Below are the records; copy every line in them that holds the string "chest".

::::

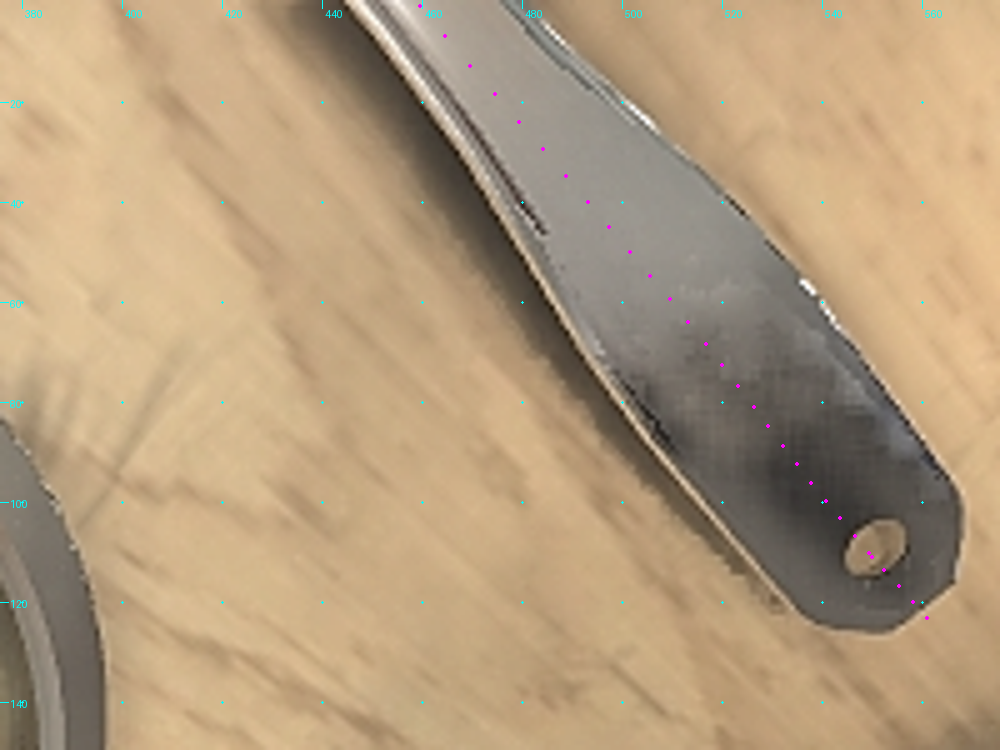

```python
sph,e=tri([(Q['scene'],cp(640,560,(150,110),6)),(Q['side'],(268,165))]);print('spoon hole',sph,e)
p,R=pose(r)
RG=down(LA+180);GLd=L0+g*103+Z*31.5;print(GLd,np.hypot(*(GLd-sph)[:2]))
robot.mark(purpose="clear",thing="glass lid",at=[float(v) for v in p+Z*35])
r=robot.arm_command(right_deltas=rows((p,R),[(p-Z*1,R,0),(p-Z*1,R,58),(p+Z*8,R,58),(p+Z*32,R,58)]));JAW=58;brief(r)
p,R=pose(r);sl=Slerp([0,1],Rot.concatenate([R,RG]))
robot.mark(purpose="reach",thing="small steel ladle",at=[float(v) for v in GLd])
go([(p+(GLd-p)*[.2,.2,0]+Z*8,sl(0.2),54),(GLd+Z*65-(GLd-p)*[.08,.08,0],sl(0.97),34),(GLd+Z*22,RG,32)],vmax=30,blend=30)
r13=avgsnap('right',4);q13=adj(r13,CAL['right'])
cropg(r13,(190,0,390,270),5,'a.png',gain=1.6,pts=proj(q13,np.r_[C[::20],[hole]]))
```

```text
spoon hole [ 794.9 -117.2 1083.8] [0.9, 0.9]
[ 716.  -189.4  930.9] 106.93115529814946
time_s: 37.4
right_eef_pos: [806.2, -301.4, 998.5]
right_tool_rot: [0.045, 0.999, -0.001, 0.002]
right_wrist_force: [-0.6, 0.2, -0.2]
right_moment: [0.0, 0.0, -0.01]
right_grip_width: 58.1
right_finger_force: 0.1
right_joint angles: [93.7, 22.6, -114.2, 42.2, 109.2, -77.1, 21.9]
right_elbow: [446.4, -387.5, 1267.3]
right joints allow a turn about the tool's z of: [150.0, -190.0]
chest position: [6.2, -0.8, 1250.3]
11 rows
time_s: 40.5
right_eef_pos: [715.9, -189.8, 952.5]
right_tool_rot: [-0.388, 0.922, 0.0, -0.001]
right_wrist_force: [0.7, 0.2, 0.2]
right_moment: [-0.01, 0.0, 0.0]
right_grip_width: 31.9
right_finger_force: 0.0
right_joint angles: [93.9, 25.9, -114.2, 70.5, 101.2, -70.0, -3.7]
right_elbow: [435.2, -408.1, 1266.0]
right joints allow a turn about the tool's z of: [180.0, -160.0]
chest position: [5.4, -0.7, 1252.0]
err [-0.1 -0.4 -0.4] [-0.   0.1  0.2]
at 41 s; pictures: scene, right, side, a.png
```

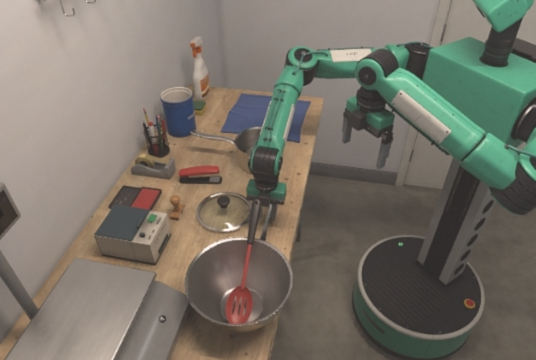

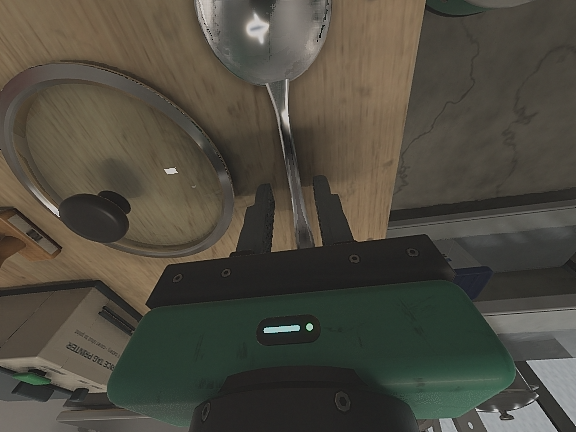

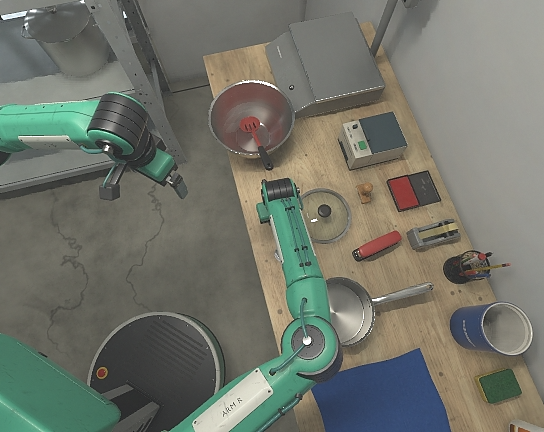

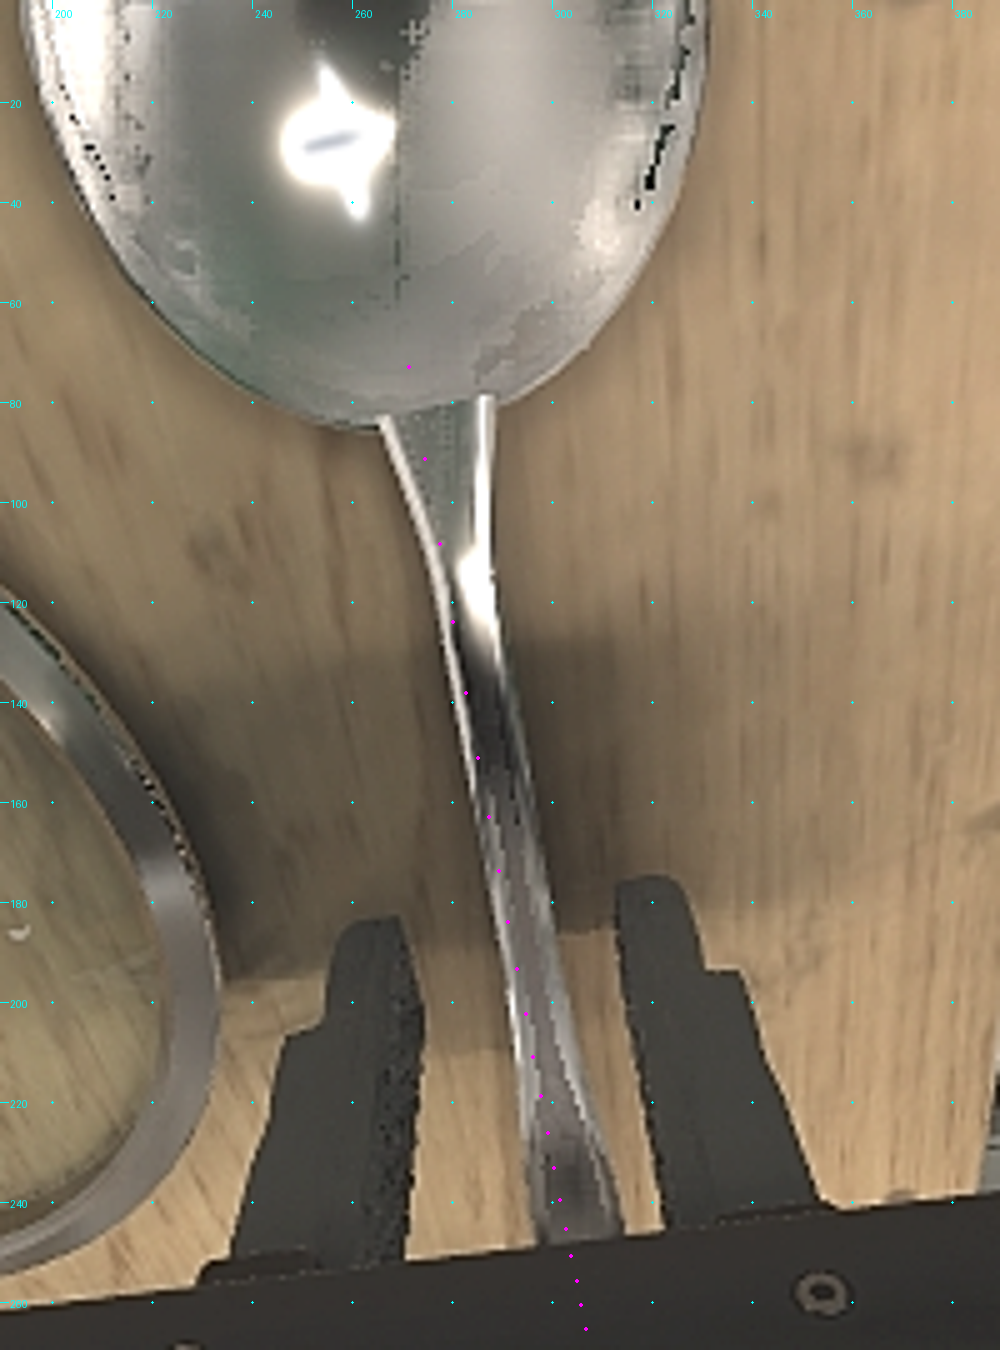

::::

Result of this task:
chest position: [6.2, -0.8, 1250.3]
chest position: [5.4, -0.7, 1252.0]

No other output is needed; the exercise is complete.